Hey @dashfuneralflowers!
This gets a bit further into estate/tax planning that my experience affords, but I’ll do my best at some broad strokes answers.
I think the 10 year rule is basically the government trying to prevent that money from growing tax free forever. i.e. kids can’t keep their parents money growing in the parents IRA. But your descendents can and should use their own IRAs and 401ks to maximize their own tax-advantaged growth.
And the withdrawal doesn’t and shouldn’t mean an end to investing. It just means that money has to come out of the warm, cozy confines of a tax advantaged account. But it can and should keep growing in whatever other account makes the most sense, which might be a regular brokerage account.
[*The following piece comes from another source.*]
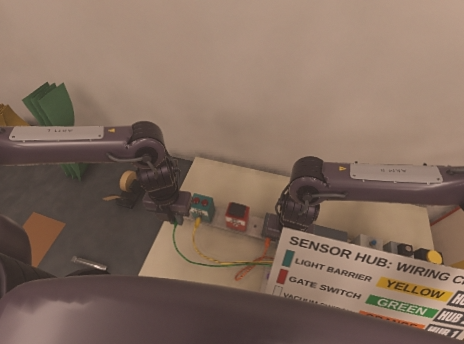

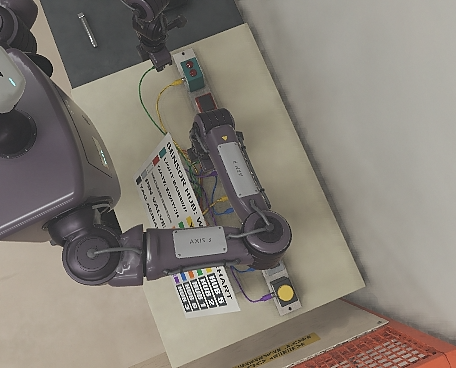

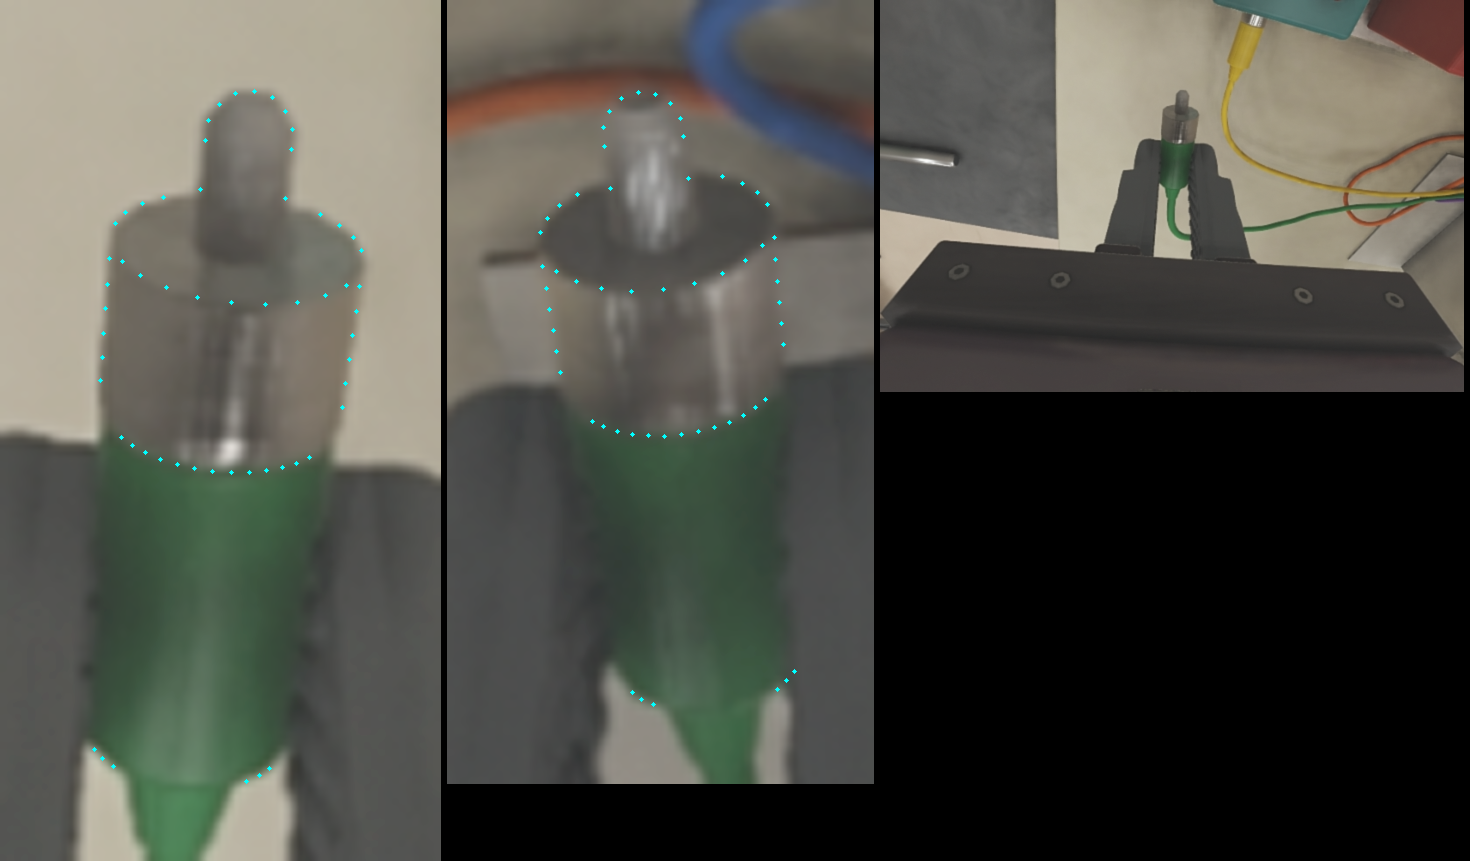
So, as an example: Let’s say your Roth IRA is worth $1M upon your death. Your kids take over that account, and over the course of the 10 year withdrawal window it grows to $2M. Then they take the $2M out and put it into a regular brokerage account. Over the next 5 years it grows to $3M. Then they sell everything to buy a $2.5M house. The government THEN says “hey, that first $2M was tax free thanks to the rules of the Roth, but you just made that last million without paying any tax on it… so you owe us tax on $1M, or about $200K or so”. So your kid pays $200K in taxes, ends up with $2.8M. Buys a $2.5M house and throws a party with the remaining $300,000. So the question is, do you really want your kid burning $300,000 on a party? If not, maybe avoid leaving him so much!